One thing that I believe Storti could have emphasized more is that of the relationships between expatriates. He did speak to that, but it is important to realize many of the implications that are built into a relationship between expatriates surrounded by a culture and language that is not their own. These are grounds upon which very intimate friendships may be built; however, there are many factors that come into play that one may not expect. Indicated but oftentimes not verbalized in these relationships with other expatriates is the fact that they play many roles in your life and you in theirs: family, friend, co-worker, sometimes house-mate and others. It is difficult to live and work with your co-workers and to realize that they are the only ones with whom you can develop a more-than-surface relationship. They become your family and this can be an amazing and gratifying thing. But, have you ever tried to work with your family? It is not an easy task to say the least. In short, Storti’s work would be enhanced with a discussion of the implications and issues with the various roles expatriates play in each others’ lives overseas.

Very helpful and practical is the model of intercultural interaction that unfolds throughout the book. Storti steps the reader through the various stages of interaction and underscores both the incidents that occur and our reactions to such incidents. This could be a helpful tool for expatriates to utilize in evaluating their cultural acclimation and effectiveness in the host culture. Evaluating ourselves and keeping check with the way we are relating to the local people is a good way to be accountable to someone else to. As missionaries, it is important to remember who we are representing—Jesus Christ! This model could also prove helpful in counseling other expatriates through the process of crossing cultures. It might serve as a good exercise for supervising missionaries and new apprentice missionaries to help the new family to adjust more effectively.

As a seminary student whose coursework reading materials are almost 100% Christian-authored, it was nice to see a secular work that spoke not specifically of expatriate missionaries, but of expatriates in general and still held true in its generalizations.
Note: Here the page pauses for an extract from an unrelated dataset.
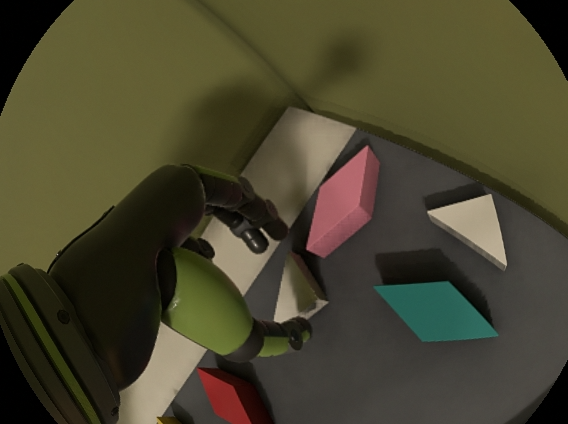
It was also just a good read and would be a good book to refer others to when serving overseas or prior to going overseas. This book could then serve as a link between you—Christian missionary expatriates—and other expatriates in your assigned country. They could see that you are no different than them in many respects. This could then lead to an opportunity to celebrate your similarities and open up an avenue for cordially discussing your differences—i.e. leading to ministry and witnessing opportunities!
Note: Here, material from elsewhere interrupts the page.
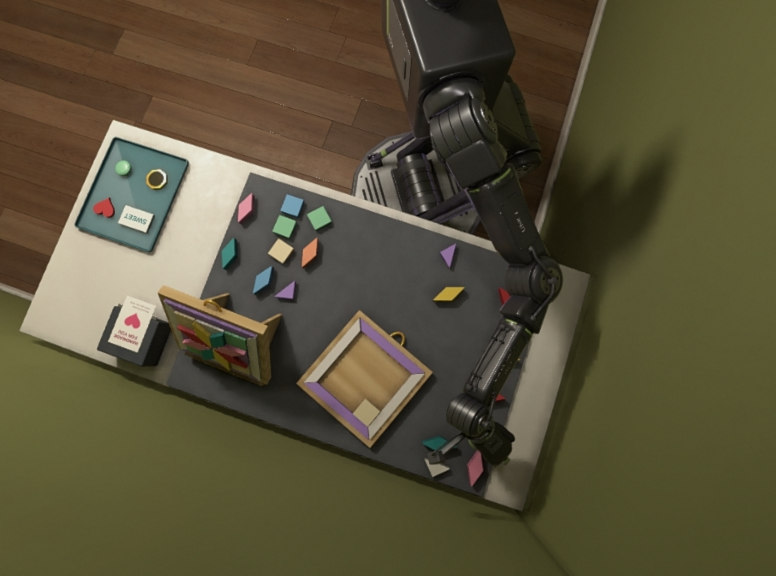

In summation, Storti lends the following choice words:

“Becoming culturally effective does not mean becoming a local; it means trying to see the world the way the locals do and trying to imagine how they see you. If you can do that, you will have done all that’s necessary to function overseas. You will still encounter cultural incidents, though far fewer than someone who has not made this effort, but you will have earned the right to be offended…(Storti, p95)”

These are helpful last words for us to consider. They are encouraging inasmuch as they allow us to see that we can effectively cross cultures. We can understand and be understood. There are times when this may seem impossible and so far out of reach, but in addition to Storti’s comments, we also have the hope of Christ in us that spurs us on even more!